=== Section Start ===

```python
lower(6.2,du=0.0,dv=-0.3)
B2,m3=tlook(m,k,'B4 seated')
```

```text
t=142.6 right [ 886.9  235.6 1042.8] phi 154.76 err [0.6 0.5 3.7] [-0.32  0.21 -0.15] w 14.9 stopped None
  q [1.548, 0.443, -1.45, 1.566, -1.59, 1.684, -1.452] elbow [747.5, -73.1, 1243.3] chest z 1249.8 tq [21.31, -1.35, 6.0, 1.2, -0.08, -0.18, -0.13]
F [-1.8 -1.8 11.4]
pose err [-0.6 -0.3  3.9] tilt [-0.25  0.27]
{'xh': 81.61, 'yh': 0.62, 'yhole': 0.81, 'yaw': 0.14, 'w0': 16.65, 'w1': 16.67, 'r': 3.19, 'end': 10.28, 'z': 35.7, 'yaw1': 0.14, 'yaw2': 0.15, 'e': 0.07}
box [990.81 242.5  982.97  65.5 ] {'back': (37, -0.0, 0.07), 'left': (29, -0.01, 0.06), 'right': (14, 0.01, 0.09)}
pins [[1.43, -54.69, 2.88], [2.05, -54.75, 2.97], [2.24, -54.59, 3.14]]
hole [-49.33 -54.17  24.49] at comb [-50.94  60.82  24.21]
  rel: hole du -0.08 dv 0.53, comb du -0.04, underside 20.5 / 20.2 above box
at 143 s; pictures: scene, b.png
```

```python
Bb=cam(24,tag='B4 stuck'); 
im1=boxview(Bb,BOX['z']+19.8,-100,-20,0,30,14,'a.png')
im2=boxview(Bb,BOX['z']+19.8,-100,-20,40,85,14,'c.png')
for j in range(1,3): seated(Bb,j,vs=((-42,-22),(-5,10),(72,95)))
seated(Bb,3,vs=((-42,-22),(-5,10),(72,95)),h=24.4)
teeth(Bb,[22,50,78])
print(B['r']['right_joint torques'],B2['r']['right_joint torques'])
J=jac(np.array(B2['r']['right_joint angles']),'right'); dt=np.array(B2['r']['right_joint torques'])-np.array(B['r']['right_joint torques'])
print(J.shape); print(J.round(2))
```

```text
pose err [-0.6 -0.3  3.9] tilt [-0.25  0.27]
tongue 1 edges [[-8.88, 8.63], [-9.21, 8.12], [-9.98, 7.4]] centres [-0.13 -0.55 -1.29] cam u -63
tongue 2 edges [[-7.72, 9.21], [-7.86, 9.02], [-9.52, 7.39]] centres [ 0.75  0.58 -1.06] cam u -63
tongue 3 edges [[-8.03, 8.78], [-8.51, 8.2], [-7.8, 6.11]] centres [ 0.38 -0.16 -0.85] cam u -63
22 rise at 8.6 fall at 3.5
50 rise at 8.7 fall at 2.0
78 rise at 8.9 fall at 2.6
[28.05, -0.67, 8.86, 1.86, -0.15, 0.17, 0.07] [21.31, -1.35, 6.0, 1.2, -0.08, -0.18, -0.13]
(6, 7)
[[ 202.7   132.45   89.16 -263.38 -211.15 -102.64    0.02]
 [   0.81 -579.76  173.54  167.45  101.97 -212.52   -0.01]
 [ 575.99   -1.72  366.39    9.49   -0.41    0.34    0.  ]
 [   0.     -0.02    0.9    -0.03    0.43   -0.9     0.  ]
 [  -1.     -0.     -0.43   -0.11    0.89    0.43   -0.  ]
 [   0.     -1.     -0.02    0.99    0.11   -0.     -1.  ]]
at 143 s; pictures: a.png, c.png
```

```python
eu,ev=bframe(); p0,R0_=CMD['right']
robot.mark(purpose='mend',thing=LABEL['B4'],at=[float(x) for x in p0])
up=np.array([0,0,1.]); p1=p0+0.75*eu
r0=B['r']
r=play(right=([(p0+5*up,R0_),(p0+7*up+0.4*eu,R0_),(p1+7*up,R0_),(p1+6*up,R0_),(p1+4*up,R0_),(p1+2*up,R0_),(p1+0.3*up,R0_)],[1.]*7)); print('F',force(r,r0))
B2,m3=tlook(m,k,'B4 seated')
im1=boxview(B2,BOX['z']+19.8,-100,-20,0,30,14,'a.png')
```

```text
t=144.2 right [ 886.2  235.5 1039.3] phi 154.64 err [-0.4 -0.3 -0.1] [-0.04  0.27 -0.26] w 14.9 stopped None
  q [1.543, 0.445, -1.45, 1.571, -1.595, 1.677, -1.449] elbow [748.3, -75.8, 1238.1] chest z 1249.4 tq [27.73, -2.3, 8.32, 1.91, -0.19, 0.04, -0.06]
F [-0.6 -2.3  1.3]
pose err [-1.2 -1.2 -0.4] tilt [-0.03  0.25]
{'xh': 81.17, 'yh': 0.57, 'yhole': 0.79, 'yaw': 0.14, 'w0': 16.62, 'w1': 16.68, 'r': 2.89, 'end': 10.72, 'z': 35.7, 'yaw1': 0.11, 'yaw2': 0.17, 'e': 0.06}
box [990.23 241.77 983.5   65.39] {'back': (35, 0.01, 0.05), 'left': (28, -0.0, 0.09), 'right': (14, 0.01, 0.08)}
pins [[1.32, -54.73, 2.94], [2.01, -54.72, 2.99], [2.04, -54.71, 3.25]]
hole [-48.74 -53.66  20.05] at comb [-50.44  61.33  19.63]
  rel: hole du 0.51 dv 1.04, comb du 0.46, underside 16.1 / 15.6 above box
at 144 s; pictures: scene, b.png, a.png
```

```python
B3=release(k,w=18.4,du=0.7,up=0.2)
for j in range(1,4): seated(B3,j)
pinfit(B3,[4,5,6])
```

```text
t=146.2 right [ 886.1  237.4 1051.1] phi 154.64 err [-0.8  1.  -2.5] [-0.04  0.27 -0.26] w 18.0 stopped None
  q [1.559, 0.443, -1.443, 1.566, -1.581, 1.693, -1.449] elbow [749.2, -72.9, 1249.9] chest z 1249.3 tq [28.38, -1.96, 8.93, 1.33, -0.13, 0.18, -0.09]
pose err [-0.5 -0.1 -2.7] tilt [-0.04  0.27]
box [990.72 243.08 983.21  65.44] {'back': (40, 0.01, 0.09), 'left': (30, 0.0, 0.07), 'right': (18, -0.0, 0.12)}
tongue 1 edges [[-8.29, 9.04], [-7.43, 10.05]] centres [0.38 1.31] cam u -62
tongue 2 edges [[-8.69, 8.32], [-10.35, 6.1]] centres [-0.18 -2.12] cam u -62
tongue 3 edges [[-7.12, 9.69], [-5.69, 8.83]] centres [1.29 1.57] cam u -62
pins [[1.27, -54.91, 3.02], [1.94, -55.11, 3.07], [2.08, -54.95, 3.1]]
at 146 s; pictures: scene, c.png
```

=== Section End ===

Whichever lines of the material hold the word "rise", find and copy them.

22 rise at 8.6 fall at 3.5
50 rise at 8.7 fall at 2.0
78 rise at 8.9 fall at 2.6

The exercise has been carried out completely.